L'ombra del SADS-CoV

Il coronavirus della sindrome da diarrea acuta dei suini, meglio noto come SADS-CoV, fa parte della stessa famiglia del nuovo coronavirus con il quale stiamo facendo i conti da una decina di mesi. Questo agente patogeno ha allarmato l'industria suina, anche se al momento non sono stati confermati salti di specie. Tuttavia, avverte uno studio pubblicato sulla rivista Proceedings of the National Academy of Sciences e condotto dagli esperti dell’Università della Carolina del Nord a Chapel Hill, SADS-CoV potrebbe avere il potenziale per diffondersi anche tra gli esseri umani.

Proprio come Sars-CoV-2, anche SADS-CoV sembrerebbe aver compiuto il salto inter specie dai pipistrelli.

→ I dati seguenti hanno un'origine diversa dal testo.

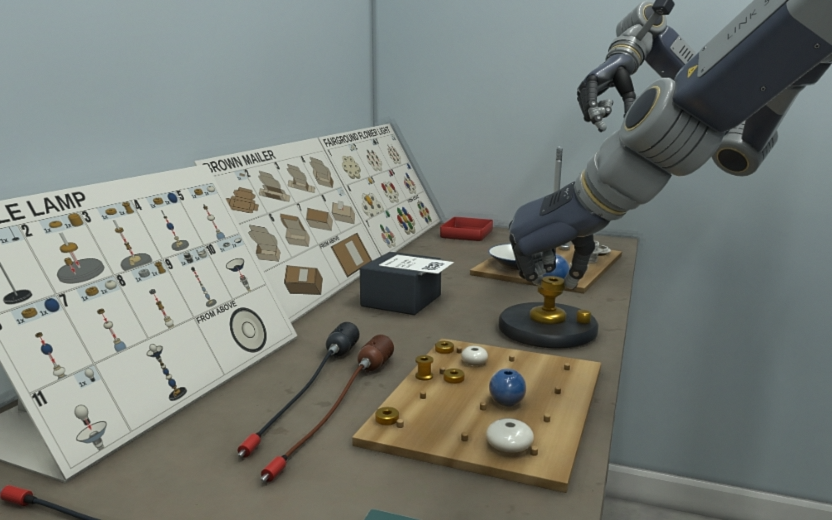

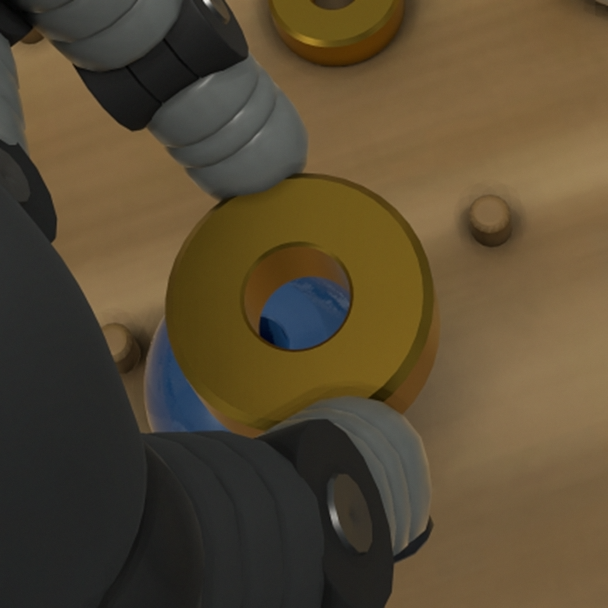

Da qui, da quando è stato scoperto per la prima volta nel 2016, il virus ha infettato mandrie di suini in tutta la Cina, provocando enormi danni economici alla nazione cinese e, più in generale, a tutti i Paesi che si affidano all'industria della carne di maiale.

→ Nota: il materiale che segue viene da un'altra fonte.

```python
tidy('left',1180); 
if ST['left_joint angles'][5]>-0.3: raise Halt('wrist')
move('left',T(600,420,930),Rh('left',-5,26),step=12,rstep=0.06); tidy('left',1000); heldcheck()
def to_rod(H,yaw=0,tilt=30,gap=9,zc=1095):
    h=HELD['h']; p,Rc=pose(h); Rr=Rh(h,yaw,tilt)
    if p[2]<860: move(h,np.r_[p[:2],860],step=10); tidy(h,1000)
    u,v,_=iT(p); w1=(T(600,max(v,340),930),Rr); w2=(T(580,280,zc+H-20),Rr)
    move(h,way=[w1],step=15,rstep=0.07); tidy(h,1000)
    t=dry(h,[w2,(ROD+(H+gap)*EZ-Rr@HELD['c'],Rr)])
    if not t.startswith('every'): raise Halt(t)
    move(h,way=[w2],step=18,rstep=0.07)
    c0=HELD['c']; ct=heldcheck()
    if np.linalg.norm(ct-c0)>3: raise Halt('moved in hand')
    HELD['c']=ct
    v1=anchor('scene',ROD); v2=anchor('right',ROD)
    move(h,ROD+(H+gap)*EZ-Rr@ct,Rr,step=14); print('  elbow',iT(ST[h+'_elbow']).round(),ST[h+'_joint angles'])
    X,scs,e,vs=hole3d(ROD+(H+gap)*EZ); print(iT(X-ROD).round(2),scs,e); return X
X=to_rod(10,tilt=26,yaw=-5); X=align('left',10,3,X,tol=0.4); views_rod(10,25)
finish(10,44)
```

L'ipotesi del salto di specie

Tornando allo studio citato, cercando di capire se anche l'uomo può essere colpito dal nuovo virus, il team americano ha testato diversi tipi di cellule infettandole con una forma sintetica di SADS-CoV per capire quanto alto potesse essere il rischio di contaminazione tra specie.

Ebbene, SADS-CoV ha mostrato la capacità di sapersi replicare in modo efficiente all'interno di cellule umane di fegato, intestino e vie aeree. "SADS-CoV è un alfacoronavirus che provoca problemi gastrointestinali nei suini, ed è particolarmente letale per i cuccioli – ha sottolineato Ralph Baric, epidemiologo presso l’Università della Carolina del Nord – e può rappresentare un pericolo per la specie umana, anche se non esistono casi documentati di infezione".

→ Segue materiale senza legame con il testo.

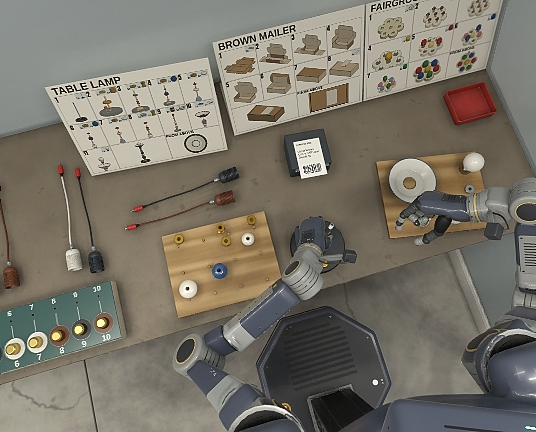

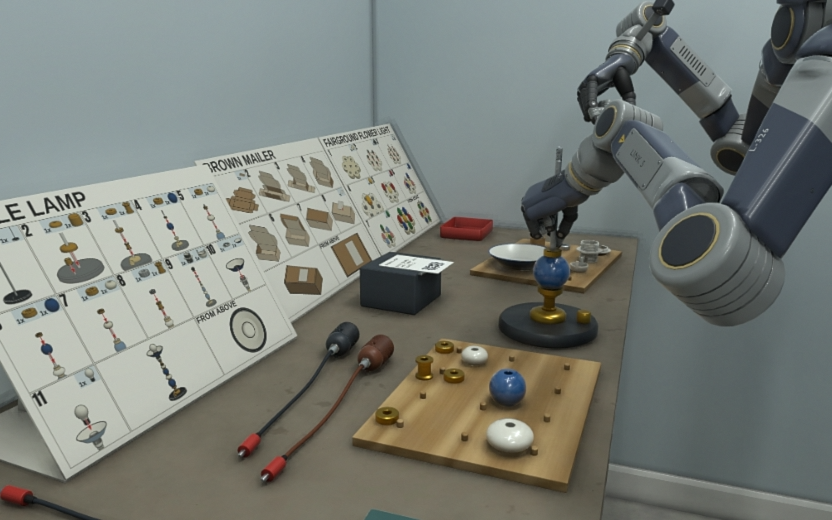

Secondo gli esperti la pandemia di Covid-19 deve essere considerata a tutti gli effetti un monito delle pericolosità legate ai coronavirus e di cosa potrebbe accadere in futuro. Anche perché lo studio dimostra come gli esseri umani potrebbero essere suscettibili a questa nuova minaccia. Scendendo nel dettaglio, c'è un'ampia gamma di cellule di mammifero "potenzialmente idonea all'infezione da parte di SADS-CoV", ha proseguito la ricerca.

Cure e contagio

Non solo: i test fin qui effettuati hanno mostrato che gli esseri umani non hanno sviluppato l'immunità per questo agente patogeno. Ecco perché, almeno in linea teorica, il rischio del salto di specie esiste. Gli scienziati hanno affermato che è però impossibile prevedere se SADS-CoV,o un ceppo correlato emergente dai pipistrelli, potrà effettivamente infettare popolazioni umane.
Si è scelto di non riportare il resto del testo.